As repetition is inherent in the formal structure of the frieze, so to it is inherent in the structure of ritual associated with the temple. Significantly, the Roman calendar does not record the year that the dies natalis first occurred, only the day of the year, again emphasizing ritual repetition over the first, or any single, performance of sacrifice.

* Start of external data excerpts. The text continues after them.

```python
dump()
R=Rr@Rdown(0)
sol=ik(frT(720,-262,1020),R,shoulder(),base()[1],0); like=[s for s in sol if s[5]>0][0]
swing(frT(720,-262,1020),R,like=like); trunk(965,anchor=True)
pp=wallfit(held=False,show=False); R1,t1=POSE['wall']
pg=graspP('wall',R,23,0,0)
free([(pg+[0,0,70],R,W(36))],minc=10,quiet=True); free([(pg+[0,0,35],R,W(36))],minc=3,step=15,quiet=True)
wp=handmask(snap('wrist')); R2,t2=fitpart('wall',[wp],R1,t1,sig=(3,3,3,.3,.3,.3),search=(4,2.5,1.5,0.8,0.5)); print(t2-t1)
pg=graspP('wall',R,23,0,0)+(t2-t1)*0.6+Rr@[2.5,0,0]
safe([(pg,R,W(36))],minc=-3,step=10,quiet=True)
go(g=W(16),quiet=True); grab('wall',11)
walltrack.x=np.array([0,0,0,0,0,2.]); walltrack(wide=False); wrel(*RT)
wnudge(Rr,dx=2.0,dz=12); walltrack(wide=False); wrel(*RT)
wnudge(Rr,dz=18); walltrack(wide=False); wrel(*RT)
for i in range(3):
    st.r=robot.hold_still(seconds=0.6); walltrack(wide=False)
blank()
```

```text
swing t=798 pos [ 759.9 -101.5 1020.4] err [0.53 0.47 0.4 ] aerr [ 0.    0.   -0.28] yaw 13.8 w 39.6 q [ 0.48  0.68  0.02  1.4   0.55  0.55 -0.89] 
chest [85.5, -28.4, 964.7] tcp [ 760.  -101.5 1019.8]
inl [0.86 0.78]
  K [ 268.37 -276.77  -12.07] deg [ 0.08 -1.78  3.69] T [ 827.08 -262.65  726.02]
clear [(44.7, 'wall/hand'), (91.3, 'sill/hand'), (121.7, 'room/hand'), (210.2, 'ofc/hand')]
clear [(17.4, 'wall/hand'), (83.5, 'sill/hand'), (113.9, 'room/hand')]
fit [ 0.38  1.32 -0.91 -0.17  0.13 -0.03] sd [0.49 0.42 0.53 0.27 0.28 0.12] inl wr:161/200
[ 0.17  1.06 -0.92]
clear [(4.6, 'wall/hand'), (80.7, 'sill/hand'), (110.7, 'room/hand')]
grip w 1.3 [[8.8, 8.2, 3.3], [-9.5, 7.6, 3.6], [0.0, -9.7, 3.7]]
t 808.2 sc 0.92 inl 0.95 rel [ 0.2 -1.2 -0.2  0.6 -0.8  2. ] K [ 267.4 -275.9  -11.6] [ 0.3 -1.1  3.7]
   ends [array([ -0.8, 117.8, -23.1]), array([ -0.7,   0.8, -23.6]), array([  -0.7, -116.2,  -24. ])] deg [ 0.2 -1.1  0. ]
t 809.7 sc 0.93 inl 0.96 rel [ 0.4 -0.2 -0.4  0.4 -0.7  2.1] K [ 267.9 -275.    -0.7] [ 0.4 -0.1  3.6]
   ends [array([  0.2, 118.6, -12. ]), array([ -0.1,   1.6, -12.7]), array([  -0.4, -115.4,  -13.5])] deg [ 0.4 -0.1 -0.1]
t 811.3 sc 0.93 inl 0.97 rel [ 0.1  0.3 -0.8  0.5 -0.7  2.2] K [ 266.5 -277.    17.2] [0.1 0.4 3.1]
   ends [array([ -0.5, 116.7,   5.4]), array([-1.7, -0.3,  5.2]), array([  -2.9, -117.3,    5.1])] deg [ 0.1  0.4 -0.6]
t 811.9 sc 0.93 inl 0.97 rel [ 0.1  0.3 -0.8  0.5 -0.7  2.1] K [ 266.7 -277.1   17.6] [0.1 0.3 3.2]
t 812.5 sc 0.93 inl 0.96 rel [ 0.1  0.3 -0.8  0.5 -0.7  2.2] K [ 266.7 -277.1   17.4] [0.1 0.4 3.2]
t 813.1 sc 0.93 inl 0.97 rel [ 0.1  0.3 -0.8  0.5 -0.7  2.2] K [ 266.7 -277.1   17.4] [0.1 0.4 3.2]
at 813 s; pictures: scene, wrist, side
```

Moreover, the calendar was much more than a storage device recording religious knowledge; it provided a guide to ongoing religious veneration and a structure around which the rituals of the divi and of the Roman state as a whole ensured the performance of remembrance and religious obligations (Williams 2003, 227-31). Time at Rome was a culturally embedded system that relied upon a linear history of military victories, temple dedications and sacrifices, birthdays, adoptions, and senatorial decrees alongside the annual calendar of cyclical time (Laurence and Smith 1995-1996, 133). The calendar inscribed, literally and metaphorically, the eternal, timeless divi into a cyclical time that already included the other state gods. Through the horizontal linear format of the frieze along each lateral side of the temple, punctuated by sequences of objects that repeated in their entirety, the form of the frieze reflected the historical (linear) and cyclical (repeating) nature of Roman religion.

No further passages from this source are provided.